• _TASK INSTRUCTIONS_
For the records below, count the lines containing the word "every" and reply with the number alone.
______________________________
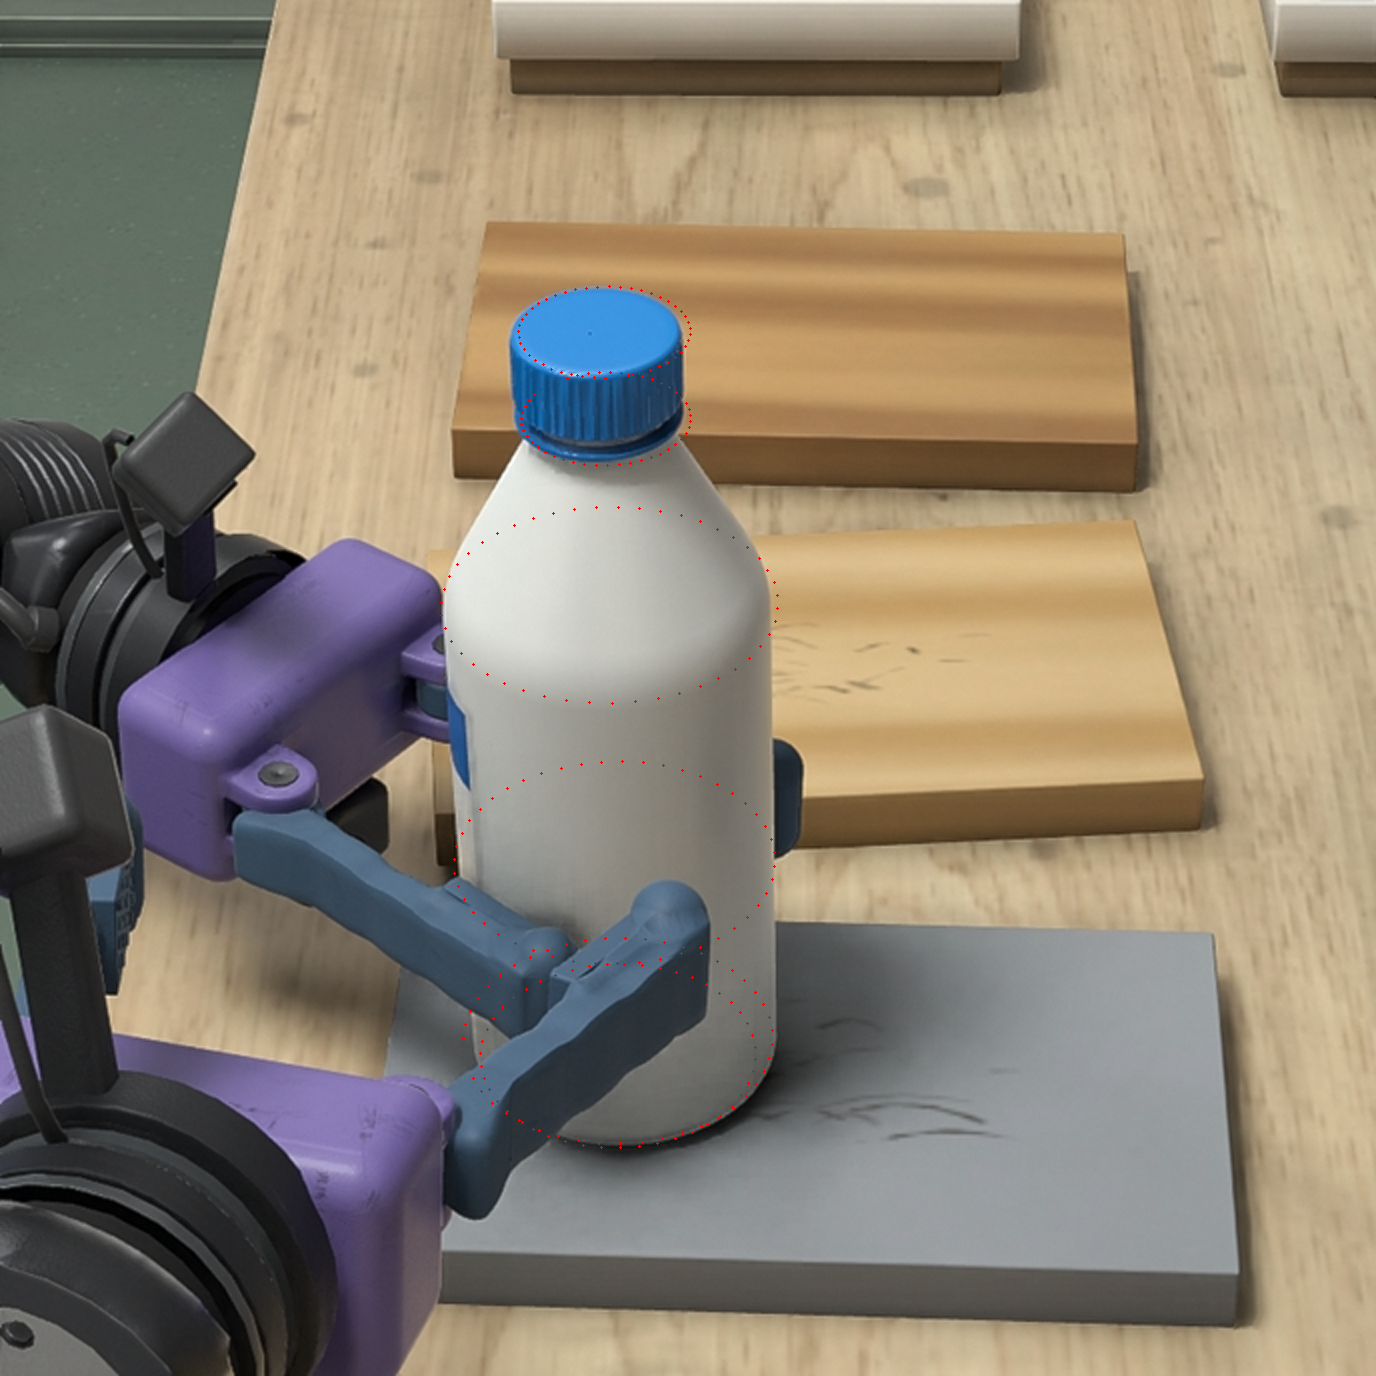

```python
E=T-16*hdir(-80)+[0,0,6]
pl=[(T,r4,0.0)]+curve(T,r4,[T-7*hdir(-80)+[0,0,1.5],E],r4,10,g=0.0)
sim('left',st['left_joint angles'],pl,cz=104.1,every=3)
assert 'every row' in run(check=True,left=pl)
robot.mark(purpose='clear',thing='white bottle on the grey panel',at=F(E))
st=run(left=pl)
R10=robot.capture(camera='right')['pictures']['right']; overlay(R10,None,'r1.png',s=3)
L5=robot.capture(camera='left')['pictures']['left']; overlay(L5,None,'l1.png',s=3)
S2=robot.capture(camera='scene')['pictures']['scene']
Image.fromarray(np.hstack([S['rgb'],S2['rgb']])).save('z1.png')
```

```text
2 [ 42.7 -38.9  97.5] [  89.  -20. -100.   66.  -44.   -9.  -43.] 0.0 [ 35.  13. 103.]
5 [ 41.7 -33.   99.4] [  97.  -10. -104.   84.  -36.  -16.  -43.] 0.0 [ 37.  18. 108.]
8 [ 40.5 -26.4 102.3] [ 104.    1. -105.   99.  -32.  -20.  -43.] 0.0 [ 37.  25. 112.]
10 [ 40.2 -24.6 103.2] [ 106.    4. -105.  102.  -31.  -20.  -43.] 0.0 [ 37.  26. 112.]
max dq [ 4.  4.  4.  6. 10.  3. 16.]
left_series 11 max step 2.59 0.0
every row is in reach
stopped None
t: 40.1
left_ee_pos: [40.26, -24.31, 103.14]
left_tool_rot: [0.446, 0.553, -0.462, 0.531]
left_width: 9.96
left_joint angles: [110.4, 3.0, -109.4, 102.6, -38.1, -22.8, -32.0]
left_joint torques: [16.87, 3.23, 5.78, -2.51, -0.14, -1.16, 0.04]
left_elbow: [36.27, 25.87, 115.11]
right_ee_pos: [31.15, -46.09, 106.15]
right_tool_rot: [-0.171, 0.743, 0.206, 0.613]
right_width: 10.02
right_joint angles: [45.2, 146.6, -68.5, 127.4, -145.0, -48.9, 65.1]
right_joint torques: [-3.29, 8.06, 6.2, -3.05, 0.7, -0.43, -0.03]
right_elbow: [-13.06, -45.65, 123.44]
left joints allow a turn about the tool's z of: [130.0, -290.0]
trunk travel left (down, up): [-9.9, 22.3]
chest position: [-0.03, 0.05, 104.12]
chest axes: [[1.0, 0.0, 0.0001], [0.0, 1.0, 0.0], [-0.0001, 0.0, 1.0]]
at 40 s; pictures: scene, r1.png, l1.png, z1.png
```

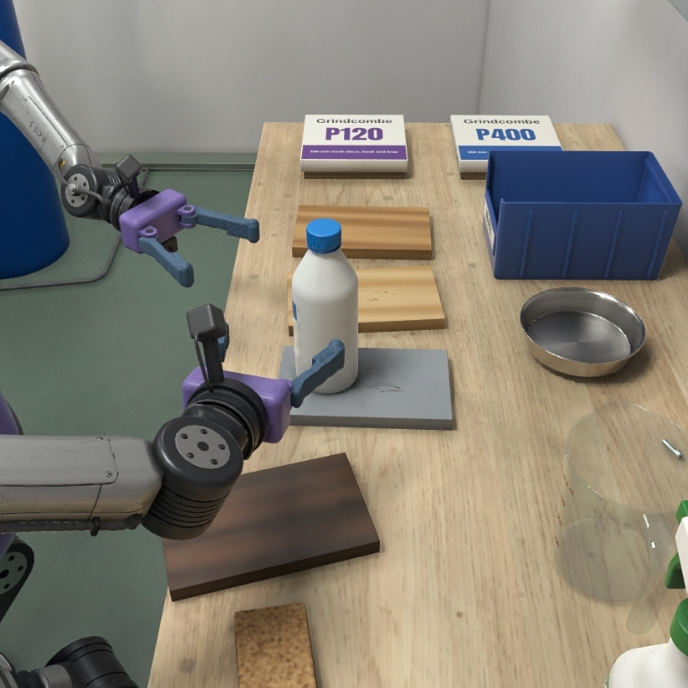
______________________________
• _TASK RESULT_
3